The Young Fogey, links to an article over at Get Religion, about Charles Schulz and his religiosity and its relation to his comic strips. I suppose it is a sort of review of the reception of the recent book on Schulz. I grew up with the Peanuts cartoon, I watched the Halloween and Christmas specials, most years growing up, and my parents would often remark that Schulz was a believer, or a Christian. I don't think they ever knew his affiliation, Church of God (Anderson Indiana), since my parents were and are orthodox enough to be wary of those Protestants who tended towards the exclusive and a-historical end of the spectrum. Luther I was told frequently growing up did not intend to break from Rome (though not in those exact words).
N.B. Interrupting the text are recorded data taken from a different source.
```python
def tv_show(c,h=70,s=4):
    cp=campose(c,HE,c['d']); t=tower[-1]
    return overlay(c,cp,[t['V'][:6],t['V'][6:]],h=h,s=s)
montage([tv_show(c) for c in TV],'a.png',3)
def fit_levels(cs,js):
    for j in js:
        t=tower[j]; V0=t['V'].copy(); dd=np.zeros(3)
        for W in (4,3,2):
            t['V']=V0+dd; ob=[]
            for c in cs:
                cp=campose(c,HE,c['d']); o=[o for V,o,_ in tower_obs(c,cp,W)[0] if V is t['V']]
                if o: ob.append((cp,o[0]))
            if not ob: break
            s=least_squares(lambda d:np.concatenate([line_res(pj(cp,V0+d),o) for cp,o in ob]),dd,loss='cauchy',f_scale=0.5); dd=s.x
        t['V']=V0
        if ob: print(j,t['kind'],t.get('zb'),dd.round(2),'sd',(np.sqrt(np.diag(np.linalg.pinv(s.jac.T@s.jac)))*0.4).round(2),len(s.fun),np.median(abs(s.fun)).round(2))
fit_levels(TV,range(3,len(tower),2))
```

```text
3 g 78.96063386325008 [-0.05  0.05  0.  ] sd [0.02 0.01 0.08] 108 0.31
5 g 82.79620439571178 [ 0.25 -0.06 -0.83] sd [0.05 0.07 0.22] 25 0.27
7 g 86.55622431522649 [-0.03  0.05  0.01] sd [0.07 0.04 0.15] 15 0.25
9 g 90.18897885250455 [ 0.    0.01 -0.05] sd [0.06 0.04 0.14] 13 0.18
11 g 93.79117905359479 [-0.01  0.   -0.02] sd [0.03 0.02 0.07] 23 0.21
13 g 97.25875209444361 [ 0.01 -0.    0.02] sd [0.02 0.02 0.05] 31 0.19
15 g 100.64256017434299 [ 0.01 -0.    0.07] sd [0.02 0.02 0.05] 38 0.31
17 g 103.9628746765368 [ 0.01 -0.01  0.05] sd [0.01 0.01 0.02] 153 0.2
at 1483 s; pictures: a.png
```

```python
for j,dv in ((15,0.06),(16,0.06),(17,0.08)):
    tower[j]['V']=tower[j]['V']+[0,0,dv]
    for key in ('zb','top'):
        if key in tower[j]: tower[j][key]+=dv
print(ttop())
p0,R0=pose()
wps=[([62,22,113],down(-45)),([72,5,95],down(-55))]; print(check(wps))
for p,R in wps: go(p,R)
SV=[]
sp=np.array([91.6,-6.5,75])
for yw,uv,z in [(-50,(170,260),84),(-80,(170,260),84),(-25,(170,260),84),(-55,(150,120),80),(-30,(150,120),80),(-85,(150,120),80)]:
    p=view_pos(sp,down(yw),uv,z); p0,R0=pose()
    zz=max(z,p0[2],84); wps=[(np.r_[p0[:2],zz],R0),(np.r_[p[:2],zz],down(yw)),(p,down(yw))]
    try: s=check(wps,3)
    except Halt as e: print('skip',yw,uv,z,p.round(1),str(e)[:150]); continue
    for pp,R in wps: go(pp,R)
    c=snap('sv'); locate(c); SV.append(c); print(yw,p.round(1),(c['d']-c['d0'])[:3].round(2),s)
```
This obsession with an artist's (and/or celebrity's) religion or spirituality or lack there of, that this article kind of demonstrates and which my parents had, puzzled me as a child, and still does. I have always wondered what this trumpeting of a famous author, artist, musician, etc. was intended to accomplish. I was uncomfortable with the "he's one of us so it's okay to enjoy his work" that such trumpeting seemed to imply. The ambiguity even the contradictions that are being revealed about Schultz's belief's and even affiliation or lack there of, seems to confirm my childhood discomfort with this obsession. While even when young I picked up Schulz's engagement with Christianity and even the Scriptures, I alway sensed other things going on, perhaps even a discomfort with Christian orthodoxy. It seems I might have been on to something, if the article and book are accurate at all.
But then does it really matter? I think it does matter to my parents and people who think like them (though it may matter less to them now than it did when they were younger.) It matters in part because "Christian", "Religious", "Humanist" , or even "Liberal" and "Conservative" are not simply descriptors they are terms of belonging. If Schulz was a Christian and widely recognized by our culture and society then perhaps America still belonged to them, perhaps America was still in some sense Christian. The ambiguity of Schulz that seems to be the case both unsettles the terms we use and the connection those terms have to America. It unsettles assumed means of belonging in and to America.

My parents like many Protestant Christians of certain type and age found themselves in a crisis of belonging in the United States, The story of America I was taught in California schools was not the story they had been taught, when my mother was a child and what my father was taught when he came here as an adolescent after WWII. The attempt to construct and deconstruct and reconstruct our cultural icons as a particular manifestation of a particular orientation perhaps shows that belonging in our social and cultural context is a particular puzzle for us all.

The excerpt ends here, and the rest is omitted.